Moran-type Self-Similar Sets
- Moran-type self-similar sets are fractal limit sets defined via recursive tree constructions that subdivide a compact set into non-overlapping similar copies with variable contraction ratios.
- Key developments include formulating separation conditions like OSC, SSC, and WSC alongside the classical Moran equation to determine the similarity and fractal dimensions.
- Advanced studies encompass diverse dimension theories—including Hausdorff, box-counting, Assouad, and intermediate dimensions—as well as generalizations to non-autonomous, affine, and random settings.
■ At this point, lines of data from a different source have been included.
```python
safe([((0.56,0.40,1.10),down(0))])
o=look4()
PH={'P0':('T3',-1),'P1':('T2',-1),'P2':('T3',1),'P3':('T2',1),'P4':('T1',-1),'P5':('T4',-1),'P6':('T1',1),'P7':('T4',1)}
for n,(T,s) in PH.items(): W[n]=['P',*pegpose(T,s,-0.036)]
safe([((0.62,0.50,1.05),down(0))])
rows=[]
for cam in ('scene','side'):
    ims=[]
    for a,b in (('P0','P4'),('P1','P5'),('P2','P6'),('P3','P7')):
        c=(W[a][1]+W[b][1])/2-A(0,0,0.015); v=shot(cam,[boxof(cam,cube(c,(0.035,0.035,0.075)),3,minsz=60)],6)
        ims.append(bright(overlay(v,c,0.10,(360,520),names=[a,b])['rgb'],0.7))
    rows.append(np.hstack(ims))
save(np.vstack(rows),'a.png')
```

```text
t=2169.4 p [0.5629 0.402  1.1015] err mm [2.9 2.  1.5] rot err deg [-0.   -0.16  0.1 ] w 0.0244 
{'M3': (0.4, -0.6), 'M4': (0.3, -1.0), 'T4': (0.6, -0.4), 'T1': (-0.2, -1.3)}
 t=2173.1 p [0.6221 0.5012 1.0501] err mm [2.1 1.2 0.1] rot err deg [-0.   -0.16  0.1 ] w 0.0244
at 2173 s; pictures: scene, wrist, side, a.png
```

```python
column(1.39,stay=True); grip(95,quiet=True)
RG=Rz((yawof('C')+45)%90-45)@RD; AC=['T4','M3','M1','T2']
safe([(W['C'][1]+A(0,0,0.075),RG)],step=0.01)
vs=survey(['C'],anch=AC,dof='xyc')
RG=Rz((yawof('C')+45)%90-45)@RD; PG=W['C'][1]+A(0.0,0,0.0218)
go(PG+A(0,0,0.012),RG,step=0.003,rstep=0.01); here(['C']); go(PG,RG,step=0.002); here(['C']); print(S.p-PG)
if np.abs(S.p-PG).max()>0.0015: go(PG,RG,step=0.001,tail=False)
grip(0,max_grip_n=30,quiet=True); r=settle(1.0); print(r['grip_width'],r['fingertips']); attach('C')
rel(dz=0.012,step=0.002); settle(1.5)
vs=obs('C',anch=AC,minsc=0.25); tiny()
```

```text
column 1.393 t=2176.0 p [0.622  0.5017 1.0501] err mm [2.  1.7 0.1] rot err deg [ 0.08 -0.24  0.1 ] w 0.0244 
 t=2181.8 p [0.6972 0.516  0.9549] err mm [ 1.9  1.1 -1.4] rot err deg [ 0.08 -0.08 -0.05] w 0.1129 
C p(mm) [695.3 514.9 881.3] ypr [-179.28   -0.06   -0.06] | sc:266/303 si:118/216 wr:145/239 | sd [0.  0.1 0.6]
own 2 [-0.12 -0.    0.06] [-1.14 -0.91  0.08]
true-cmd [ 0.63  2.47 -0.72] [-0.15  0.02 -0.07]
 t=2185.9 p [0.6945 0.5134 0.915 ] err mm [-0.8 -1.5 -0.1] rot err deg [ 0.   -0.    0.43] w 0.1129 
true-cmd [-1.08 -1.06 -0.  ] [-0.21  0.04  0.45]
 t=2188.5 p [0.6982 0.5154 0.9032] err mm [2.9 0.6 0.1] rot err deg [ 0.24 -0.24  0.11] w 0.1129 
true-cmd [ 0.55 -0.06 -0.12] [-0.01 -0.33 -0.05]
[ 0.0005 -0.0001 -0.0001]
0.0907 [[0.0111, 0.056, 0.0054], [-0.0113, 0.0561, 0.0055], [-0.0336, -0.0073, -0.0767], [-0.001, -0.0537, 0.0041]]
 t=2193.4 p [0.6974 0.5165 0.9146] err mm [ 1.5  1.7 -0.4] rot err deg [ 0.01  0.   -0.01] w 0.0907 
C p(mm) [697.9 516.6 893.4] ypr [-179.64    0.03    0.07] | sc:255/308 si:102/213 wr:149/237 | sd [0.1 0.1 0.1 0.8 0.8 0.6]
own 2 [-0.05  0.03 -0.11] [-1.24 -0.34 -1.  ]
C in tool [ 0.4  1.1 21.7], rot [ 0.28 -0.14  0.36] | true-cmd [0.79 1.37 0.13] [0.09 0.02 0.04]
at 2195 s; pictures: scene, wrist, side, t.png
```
A Moran-type self-similar set is a limit set generated by a recursive tree-like construction, where at each level a compact set with nonempty interior is subdivided into non-overlapping similar copies, called "basic sets," each scaled by specified contraction ratios . This framework generalizes classical autonomous self-similar sets by allowing both the number of pieces and contraction ratios to vary at every generative step, and can further incorporate digit or block restrictions in symbolic representations. The theory of Moran sets encompasses their combinatorial structure, geometric and fractal properties, and a rich multi-parameter dimension theory beyond the Hausdorff dimension—including packing, box-counting, Assouad, and intermediate dimensions. Numerous extensions exist to random, affine, perturbative, and measure-theoretic settings.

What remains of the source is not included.